Noted for being a strategic minded player, Trihey had two lasting impacts on the sport. Firstly, he was the first known player to plan advance forward line strategies rather than improvising on the ice. Secondly, reversing the accustomed practice of defencemen flipping the puck into the air and over their opponents' heads, Trihey insisted that they rush the puck up the ice, passing the puck off as the situation warranted. These innovations are regarded as having been crucial to the Shamrocks' success during Trihey's tenure and were widely adopted thereafter. He was also a strong proponent of physical conditioning and diet, unusual to the era. Even after his retirement, he continued to proffer advice on how best to play the game.

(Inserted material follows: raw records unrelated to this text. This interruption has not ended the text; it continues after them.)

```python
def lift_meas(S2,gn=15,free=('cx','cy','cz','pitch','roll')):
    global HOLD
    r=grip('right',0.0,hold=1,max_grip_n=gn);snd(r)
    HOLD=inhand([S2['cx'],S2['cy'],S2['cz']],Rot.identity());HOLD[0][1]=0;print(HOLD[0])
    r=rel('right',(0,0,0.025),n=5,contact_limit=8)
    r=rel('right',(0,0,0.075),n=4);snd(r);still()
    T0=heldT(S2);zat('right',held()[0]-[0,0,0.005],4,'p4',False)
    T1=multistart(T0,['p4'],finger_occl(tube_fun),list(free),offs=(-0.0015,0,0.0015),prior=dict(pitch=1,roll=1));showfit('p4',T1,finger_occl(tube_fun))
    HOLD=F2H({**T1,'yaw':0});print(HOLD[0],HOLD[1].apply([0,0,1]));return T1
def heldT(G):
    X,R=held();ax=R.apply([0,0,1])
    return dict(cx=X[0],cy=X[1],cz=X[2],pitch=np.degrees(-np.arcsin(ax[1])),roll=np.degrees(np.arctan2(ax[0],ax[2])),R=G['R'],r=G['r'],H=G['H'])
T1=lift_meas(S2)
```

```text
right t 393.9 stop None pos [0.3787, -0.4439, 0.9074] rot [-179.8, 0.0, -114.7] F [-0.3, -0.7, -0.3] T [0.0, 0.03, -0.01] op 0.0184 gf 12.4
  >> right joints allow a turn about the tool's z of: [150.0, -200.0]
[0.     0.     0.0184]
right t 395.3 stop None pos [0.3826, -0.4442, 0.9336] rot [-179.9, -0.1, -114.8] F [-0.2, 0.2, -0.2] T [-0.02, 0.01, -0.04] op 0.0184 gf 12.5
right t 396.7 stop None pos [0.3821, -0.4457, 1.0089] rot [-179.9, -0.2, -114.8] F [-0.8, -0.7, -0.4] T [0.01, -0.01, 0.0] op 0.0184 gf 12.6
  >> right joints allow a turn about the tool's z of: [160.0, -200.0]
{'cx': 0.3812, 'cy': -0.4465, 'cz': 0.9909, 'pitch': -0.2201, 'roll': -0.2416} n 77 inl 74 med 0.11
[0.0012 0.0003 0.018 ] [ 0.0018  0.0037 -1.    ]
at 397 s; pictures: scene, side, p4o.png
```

Trihey served as secretary-treasurer and president of the CAHL following his retirement as a player until 1904, as well as developing a successful law practice. He also served as a referee both for league and Stanley Cup play and sat on the advisory board of the Montreal Wanderers Hockey Club. During World War I, he was a lieutenant colonel first commanding the newly raised 55th Regiment, The Irish Canadian Rangers in the Canadian Militia and soon after the 199th Battalion Irish Canadian Rangers of the Canadian Expeditionary Force. Trihey resigned his commission and returned to Montreal in 1917 after the British army reversed its earlier promise to send the Rangers into battle as a discrete unit, instead choosing to plug them into the front line as reinforcements, and in the wake of unrest over the Easter Rising in Ireland in 1916. Later in life, he was a partner in the law firm of Plimsoll and Coonan from the 1920s to 1932, and served as a Port Commissioner of the Montreal Harbor Commission.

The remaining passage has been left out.